Timex made my first wristwatch. On TV, John Cameron Swayze assured the audience, “It takes a licking and keeps on ticking.” According to the ads, the watches survived water skiing, skydiving, earthquakes, volcanos, nuclear meltdowns, and supernovas.
The watches also came with a “limited lifetime warranty.” The “limited” modifier always puzzled me. No doubt this was the legal department’s aim.
If the lifetime in question was MINE, then I could expect my Timex to last all my mortal life. Its reassuring “tick, tick, tick” would be the last sound I heard on earth. However, this meant that the Timex Corporation had calculated my life expectancy!
Maybe the guarantee referred to the product’s lifetime; but how long is a watch supposed to last? How many human years equals a wristwatch year? Perhaps when a Timex dies after ten years, mourners say, “Well, it lived a long and full life.”
Regardless, I never put the Timex’ guarantee to its lifetime test. No warranty covers a boy’s carelessness. Somewhere between home, school, and church, the watch lost itself. It may be ticking away in some hidden spot.
Other than death and taxes, life comes with few guarantees. Life does not even promise us tomorrow. Each day is a precious gift of time.

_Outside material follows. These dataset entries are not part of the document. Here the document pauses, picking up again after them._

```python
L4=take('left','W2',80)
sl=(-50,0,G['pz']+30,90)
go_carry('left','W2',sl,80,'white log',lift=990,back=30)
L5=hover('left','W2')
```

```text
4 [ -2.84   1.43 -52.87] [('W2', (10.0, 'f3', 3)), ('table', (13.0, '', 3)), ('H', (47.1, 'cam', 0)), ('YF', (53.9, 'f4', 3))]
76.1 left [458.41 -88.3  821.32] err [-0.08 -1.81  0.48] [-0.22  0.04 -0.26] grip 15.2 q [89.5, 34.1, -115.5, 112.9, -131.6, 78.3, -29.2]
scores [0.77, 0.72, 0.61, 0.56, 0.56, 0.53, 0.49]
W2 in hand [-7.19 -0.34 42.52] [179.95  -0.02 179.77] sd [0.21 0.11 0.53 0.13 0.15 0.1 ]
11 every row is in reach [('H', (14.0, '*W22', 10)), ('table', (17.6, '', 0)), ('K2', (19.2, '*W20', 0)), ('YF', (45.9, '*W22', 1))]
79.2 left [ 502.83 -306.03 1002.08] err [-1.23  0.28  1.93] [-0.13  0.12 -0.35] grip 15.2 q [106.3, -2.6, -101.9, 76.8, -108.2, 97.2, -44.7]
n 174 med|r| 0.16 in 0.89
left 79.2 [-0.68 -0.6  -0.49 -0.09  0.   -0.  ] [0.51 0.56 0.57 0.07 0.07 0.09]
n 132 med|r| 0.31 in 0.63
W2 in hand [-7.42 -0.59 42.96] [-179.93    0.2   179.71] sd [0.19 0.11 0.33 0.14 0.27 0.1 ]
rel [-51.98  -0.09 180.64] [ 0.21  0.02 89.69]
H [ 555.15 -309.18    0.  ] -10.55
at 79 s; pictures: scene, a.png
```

On any given day, we receive 86,400 seconds to be spent in service to God and others. The Lord calls us to be wise stewards of evert moment. Like a misplaced watch, wasted time can never be regained. Therefore, let us echo the Psalmist’s prayer to God, “Teach us to number our days aright, that we may gain a heart of wisdom.”
This is the day the Lord has made. Don’t waste time: rejoice and be glad in it! You’ll be glad that you did—I guarantee it.